I dati raddoppiano in volume ogni due anni. La capacità di trattarli per trarre indicazioni utili alle decisioni è sempre più importante: dà vantaggi alle imprese nel marketing, nel Crm nel risk management, e dà alla PA più possibilità di calibrare servizi, programmare e informare (open data). La realtà delle basi dati e degli analytics è già importante. Ma per il futuro la sfida è di raccogliere, analizzare e dare significato ai big data e cioè dataset composti da dati destrutturati (da web, mobile, social, sensori, ecc.) così ampi, complessi e mutevoli da non poter essere gestiti con gli strumenti di sempre. È importante favorire lo sviluppo di queste capacità che dischiudono interi mercati, anche a livello di servizio di sistema (via cloud), per includere nel nuovo ogni classe di impresa e dare anche maggior stimolo al mercato e alle aree d’eccellenza del settore IT: nei motori semantici e nei sistemi cognitivi l’R&D italiana ha buone carte da giocare.

Cultura digitale e startup: made in Italy tecnologico

La digitalizzazione sta cambiando tutto. Nelle grandi e medie imprese già si accresce la digitalizzazione dei processi per le attività interne, le attività esterne (vendite, marketing, ecc.), l’ideazione di nuovi prodotti e servizi.

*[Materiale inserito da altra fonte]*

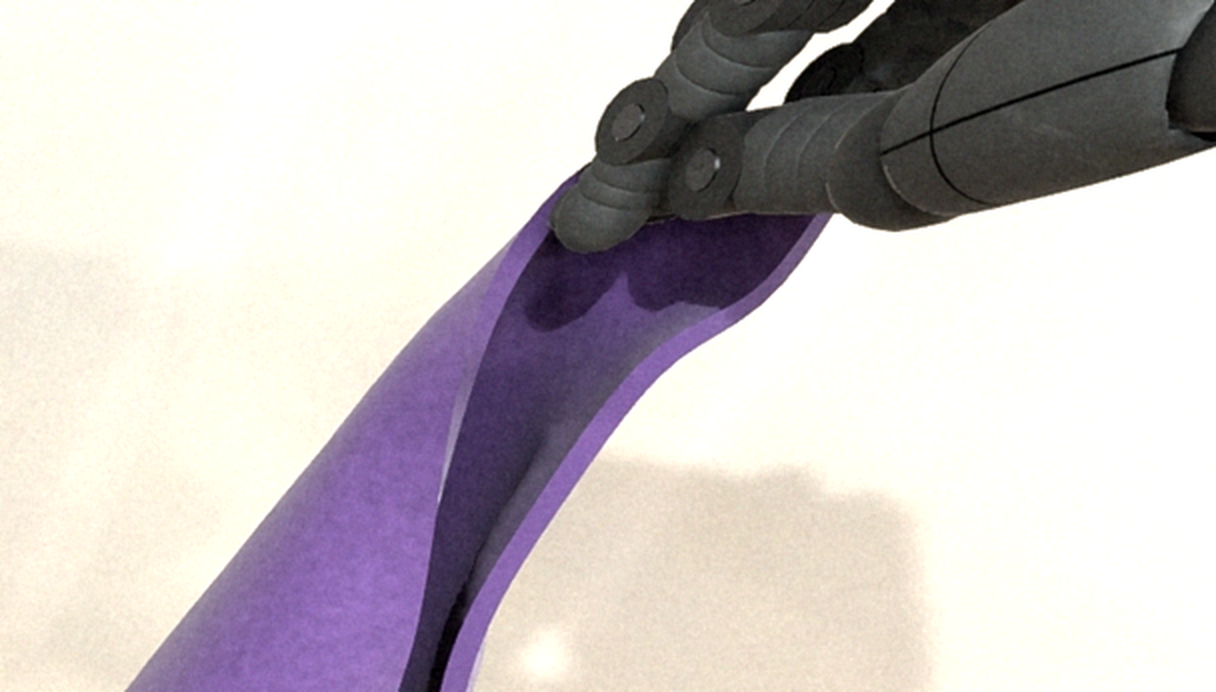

Lì la cultura digitale sta crescendo e va solo sostenuta. Non è così nelle piccole imprese. Un buon numero ha già colto le potenzialità dell’Ict: è anche grazie ad essa che nei distretti le specializzazioni e i processi si integrano. Ma si tratta ancora di una minoranza di casi rispetto al gran numero di piccole imprese che hanno ancora una limitata percezione del potenziale digitale. Autorità di governo e leadership imprenditoriale devono avviare azioni di sensibilizzazione e formazione su vasta scala.

Diverso è il caso delle startup, in gran parte native digitali, che hanno come focus d’attività piattaforme cloud di business intellicence, applicazioni mobili ed altri servizi ad alto contenuto tecnologico in logica b2b e/o b2c. Ad oggi si avvantaggiano di agevolazioni fiscali, deroghe al diritto societario e una disciplina particolare nei rapporti di lavoro nell’impresa. Ma la sfida che abbiamo di fronte richiede di più, creando condizioni ancora più favorevoli per partner e investitori, e che non abbiano il sapore del sussidio e dell’eccezionalità.

Di questo parleremo il prossimo 16 luglio a Firenze nei tre panel sulle potenzialità del cloud computing, sulla capacità di generare valore con i dati e sulla nuova cultura d’impresa che deve permeare il nostro sistema imprenditoriale. Siamo pronti a fare ciò? Sul lato dell’offerta la risposta è affermativa. Possiamo mettere in campo know-how, progettualità e competenze, possiamo intervenire a livello settoriale e territoriale ed abbiamo maturato esperienze, anche a livello internazionale, che ci consentono elevate capacità propositive e realizzative. Possiamo ampliare le opportunità delle imprese di tutti i settori attraverso l’uso dell’Ict, lungo tutte le filiere produttive, nel supporto informativo, nella comunicazione e nel marketing, nella commercializzazione, nell’assistenza postvendita, ecc.. Possiamo promuovere l’internazionalizzazione e il made in Italy tecnologico.

È importante farlo, è possibile farlo ed è necessario farlo adesso.